APS is an autoimmune disorder from what I can find. Your prior comment "since my last (IFN) dose caused extreme burning in my lower legs" could be me although my specific symptoms were different (blacked out banged my head and misc badness) I had warnings before that last fateful dose. I've now got Sjogren's which includes lots of neuro issues. (the flu vax was the proximate trigger for all)
Rux can theoretically help with autoimmunes, and is being studied for that. But it's not yet known which ones it will be best for. Is your leg pain discomfort better now?
We're starting to see on the forum enough anecdotal stories of these troubles that suggests much closer monitoring of symptoms while on IFN may be indicated. The label does not provide much guidance there.
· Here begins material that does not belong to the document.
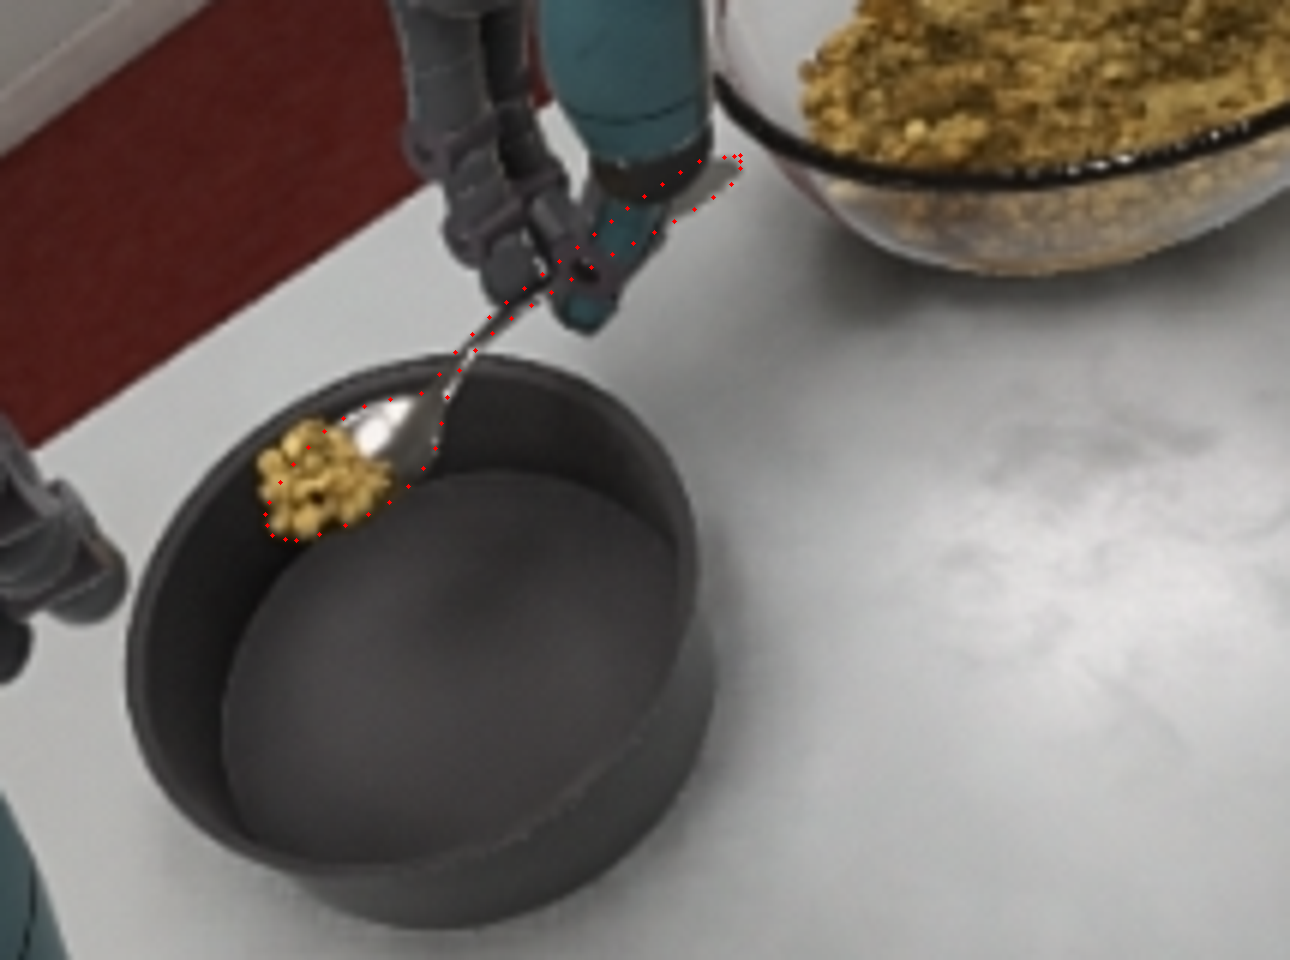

My experience with Neuro and Rheum Drs is these are often black arts without the clear sign posts we have with MPNs. But many conditions do have treatments.
Some improvement in legs back on HU but it’s not night and day better. Could just be progression of neuro issues is unavoidable now. Maybe the biggest difference being off Rux is return of libido. Also have gotten some improvement in flu like feeling going back to Hu. Platelets were not controlled on Rux for me and I didn’t want to keep increasing my dose as it was also making me anemic at 15 mg x 2 daily.
Black arts is right especially neuros. Ivig was strongly recommended by one I saw who called what I have immune mediated. Another neuro said ivig could damage my brain. Another neuro said it’s not immune. Seeing another neuro in July hoping for some diagnosis which is next best thing to an effective treatment. It’s the weakness that’s causing me the biggest grief. Early on I had basically normal sensory activity while weakness was coming on.
Agree there are potential treatments. Id like to try something if it’s safe. Continuing progression without doing anything is beyond frustrating.
I feel kind of stupid to admit it but I've had 9 EMG's. One or two is enough. My problem is I saw a few different neuro's and they like to do their own. They say I have axonal damage, not CIDP which supposedly responds better to IVIG. Now that its more likely my immune system is playing a major role I'm going to push for treating it and not my nerve damage. If I get lucky the nerves will begin to heal.
That CDIP is familiar. I asked for a 2nd EMG because I suspected it changed in a few weeks. In fact my demyelination seen on 1st one was not there on the 2nd (same Dr) 3rd one also showed none.
do you think the Rux is hurting you? One other reason I stopped it is because there was no practical reason for me to take it since I’m CALR positive. It was a guess. And I see research showing bodily interferons and jak-stat pathways share some common mechanisms. So my hunch is Rux may be wrong for me since I had a bad reaction to peg.
My troubles started with IFN and the flu vaccine, and I now have Sjogren's from these, a nasty autoimmume. Rux is usually the fix when IFN makes trouble, and is being considered as a therapy for Sjogren's. So far Rux is working on my Jak2. Doesn't mean Rux can't make trouble, but I'm hoping it's not.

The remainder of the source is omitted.